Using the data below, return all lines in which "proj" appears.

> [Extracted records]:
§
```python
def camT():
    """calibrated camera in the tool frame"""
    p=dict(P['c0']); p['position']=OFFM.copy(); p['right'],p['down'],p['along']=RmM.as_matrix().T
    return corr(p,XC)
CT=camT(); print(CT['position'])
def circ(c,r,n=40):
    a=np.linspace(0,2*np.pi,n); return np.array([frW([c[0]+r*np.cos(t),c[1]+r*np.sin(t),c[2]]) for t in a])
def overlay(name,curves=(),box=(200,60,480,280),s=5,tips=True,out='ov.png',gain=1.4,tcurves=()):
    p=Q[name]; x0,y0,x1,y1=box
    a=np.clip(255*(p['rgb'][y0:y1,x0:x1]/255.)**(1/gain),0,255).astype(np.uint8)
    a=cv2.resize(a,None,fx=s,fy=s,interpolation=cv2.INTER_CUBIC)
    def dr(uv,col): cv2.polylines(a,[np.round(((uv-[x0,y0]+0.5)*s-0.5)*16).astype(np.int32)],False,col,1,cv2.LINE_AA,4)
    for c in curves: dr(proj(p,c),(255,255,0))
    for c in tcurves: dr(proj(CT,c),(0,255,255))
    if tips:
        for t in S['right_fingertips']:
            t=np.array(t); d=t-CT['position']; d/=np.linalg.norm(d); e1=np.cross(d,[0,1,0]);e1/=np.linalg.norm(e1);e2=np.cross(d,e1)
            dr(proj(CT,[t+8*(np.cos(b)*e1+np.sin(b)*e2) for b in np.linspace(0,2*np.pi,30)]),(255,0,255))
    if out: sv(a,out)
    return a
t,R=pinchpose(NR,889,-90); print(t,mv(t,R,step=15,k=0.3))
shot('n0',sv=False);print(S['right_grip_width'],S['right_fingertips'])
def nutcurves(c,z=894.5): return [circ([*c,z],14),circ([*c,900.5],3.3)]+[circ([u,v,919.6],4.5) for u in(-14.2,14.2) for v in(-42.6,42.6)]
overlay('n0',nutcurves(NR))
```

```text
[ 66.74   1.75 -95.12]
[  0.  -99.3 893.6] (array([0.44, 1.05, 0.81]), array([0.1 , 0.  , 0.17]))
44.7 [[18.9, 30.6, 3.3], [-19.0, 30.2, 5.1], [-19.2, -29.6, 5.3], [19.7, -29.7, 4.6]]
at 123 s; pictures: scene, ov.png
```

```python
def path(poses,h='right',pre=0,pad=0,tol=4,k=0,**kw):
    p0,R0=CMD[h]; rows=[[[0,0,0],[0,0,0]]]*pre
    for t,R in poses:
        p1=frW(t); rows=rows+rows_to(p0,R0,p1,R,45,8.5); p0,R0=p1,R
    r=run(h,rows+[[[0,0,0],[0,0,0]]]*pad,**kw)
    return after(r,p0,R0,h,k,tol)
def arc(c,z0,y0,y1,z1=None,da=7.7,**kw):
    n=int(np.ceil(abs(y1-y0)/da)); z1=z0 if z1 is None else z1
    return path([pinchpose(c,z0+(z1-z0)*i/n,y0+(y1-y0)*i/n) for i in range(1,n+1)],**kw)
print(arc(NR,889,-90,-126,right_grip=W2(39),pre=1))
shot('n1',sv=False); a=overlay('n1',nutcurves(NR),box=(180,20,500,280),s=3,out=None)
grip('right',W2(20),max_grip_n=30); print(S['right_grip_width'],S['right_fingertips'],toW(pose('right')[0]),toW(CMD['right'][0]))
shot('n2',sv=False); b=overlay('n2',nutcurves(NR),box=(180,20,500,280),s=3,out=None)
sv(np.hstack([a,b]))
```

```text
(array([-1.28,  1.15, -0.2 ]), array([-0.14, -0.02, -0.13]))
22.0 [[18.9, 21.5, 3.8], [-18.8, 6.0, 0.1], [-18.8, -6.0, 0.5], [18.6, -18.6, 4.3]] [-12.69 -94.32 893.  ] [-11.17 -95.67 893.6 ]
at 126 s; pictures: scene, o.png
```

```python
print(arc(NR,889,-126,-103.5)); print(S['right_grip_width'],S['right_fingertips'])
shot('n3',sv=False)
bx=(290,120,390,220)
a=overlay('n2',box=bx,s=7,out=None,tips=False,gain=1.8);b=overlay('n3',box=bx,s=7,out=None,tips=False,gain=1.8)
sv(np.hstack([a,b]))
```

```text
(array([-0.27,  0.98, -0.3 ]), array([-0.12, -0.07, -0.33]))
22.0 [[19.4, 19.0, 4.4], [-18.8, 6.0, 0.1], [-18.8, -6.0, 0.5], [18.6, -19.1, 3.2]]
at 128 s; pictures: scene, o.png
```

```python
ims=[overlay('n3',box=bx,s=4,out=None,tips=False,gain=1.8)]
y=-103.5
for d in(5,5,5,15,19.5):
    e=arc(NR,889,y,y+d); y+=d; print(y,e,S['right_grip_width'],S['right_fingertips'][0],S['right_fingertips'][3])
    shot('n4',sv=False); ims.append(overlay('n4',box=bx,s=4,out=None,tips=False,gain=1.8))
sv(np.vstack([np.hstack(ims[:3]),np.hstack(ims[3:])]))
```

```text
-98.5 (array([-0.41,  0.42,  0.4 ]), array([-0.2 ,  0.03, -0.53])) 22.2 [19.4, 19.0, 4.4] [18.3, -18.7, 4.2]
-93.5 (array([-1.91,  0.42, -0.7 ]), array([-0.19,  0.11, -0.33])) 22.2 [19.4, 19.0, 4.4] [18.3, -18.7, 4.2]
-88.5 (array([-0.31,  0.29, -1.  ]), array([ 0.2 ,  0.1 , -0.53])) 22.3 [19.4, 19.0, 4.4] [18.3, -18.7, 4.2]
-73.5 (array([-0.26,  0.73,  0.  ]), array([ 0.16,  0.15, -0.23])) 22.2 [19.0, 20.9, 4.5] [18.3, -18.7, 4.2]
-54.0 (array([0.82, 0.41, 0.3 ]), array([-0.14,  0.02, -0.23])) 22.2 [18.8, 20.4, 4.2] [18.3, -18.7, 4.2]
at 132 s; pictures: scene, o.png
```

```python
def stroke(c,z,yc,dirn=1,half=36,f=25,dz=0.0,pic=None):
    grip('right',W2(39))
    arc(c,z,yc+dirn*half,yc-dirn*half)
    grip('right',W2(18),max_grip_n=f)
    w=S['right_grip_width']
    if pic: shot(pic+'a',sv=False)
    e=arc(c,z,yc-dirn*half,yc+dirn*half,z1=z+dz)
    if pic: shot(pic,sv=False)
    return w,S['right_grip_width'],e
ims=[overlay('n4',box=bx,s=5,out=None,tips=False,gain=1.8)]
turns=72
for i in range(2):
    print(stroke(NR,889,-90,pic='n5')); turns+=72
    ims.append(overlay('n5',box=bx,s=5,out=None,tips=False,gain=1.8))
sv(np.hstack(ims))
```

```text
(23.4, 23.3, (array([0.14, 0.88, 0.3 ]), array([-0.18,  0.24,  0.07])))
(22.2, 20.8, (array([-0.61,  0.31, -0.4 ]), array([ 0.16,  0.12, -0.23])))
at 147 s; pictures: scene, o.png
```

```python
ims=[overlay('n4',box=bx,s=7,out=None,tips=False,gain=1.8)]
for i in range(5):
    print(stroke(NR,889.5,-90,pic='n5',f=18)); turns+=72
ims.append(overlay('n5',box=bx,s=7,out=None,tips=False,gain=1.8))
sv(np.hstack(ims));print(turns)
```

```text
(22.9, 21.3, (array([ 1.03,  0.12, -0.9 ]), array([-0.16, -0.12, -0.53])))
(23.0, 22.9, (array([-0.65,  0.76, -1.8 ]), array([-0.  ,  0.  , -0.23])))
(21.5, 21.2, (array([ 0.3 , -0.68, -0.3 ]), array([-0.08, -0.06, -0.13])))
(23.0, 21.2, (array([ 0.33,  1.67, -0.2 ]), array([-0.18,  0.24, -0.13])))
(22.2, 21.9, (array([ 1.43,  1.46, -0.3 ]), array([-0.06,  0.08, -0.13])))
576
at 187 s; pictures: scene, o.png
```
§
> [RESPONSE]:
    for c in curves: dr(proj(p,c),(255,255,0))
    for c in tcurves: dr(proj(CT,c),(0,255,255))
            dr(proj(CT,[t+8*(np.cos(b)*e1+np.sin(b)*e2) for b in np.linspace(0,2*np.pi,30)]),(255,0,255))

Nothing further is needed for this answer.